Ela saltou do muro e aceitou o braço que ele lhe oferecia e isso a fez lembrar-se de outros tempos, tempos mais felizes.

—Pelos Céus, você está tremendo! Tome, vista isso. – Retirando a capa de tecido pesado, o estranho colocou-a sobre os ombros de Amie com um sorriso indulgente. – Posso perguntar o que a trouxe até aqui?

—Se eu soubesse, monsieur... Saí andando sem rumo há algumas horas e me vi aqui, perto do rio com ideias horríveis a passar por minha mente.

—Entendo. Mas o que houve para que a senhorita cultivasse tais pensamentos?

—O rumo que minha vida está tomando, J`y pense. Minha mãe morreu há poucas horas, meu pai há muito... Agora, nada mais tenho em minha vida.

O olhar dela estava fixo no chão e lágrimas silenciosas corriam por seu rosto pálido.

—Nada? Não acredito!

—Não há absolutamente nada mais em minha vida que valha a pena. – Ela deixou os ombros penderem, sem energia para mantê-los erguidos e retos, como sua mãe lhe havia ensinado.

—A vida é um dom, minha cara, um dom que só vale a pena ter quando é passado adiante. Com toda a certeza, vai encontrar uma forma de fazê-lo.

Amie parou de súbito e o encarou.

—Talvez o senhor tenha razão, monsieur. Talvez eu devesse apenas voltar para casa e dormir. As coisas sempre parecem piores à noite, não?! – Ela sorriu e secou as lágrimas. – Merci beaucoup!

Erguendo-se na ponta dos pés, pois ele era bem maior do que ela, Amie depositou um beijo no rosto do cavalheiro e saiu correndo, de volta para casa.

E ele ficou vários minutos parado ali, em meio à névoa da madrugada, questionando se aquilo tudo realmente acontecera.

Embora não tivesse conseguido observar o semblante da moça com clareza, os magníficos olhos dourados ficariam gravados em sua mente por muito tempo.

02 de Dezembro de 1886

A doença dos pulmões finalmente roubou minha mãe de mim. Não sei se me sinto terrivelmente triste ou aliviada. Mamãe sofria muito, acho que foi melhor assim. O médico disse que, geralmente, a tuberculose arrasta-se por muito mais tempo.

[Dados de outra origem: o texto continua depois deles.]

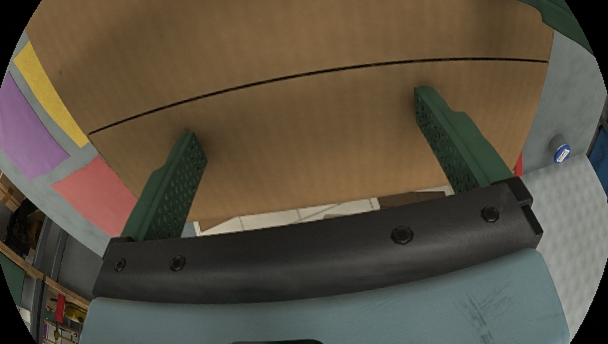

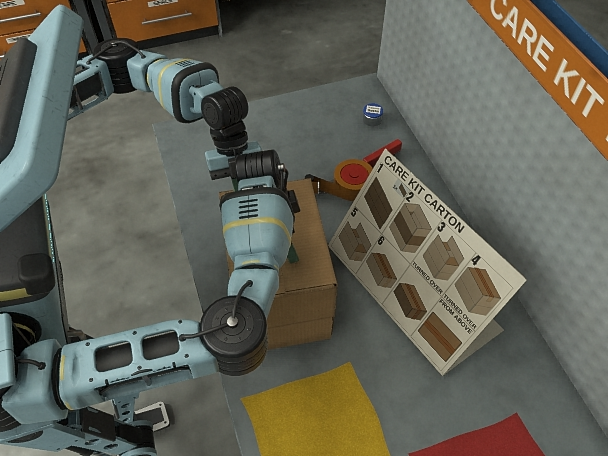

As pessoas na vila me olham, algumas sentem pena, outras pensam que Nat deveria vir cuidar de mim. Pessoalmente, prefiro continuar sozinha. Nathanael só fez mal a mim e à mamãe.

Tive pensamentos horríveis ontem à noite. Por um minuto pensei em dar um fim a tudo. Mas então, um estranho chegou e me salvou. Ele era muito bonito, alto e forte... Disse-me uma coisa que me abriu os olhos. Fez-me ver que sempre há algo pelo que viver. Ele colocou sua capa em meus ombros, para me aquecer e, na pressa de voltar para casa, esqueci-me de lhe devolver. Acho que nunca mais o verei de novo, mas vou guardar sua lembrança e sua capa, assim poderei sentir aquele perfume delicioso e envolvente, que me faz sentir reconfortada e confiante.

Que Deus abençoe o galante cavalheiro que salvou minha vida de muitas maneiras!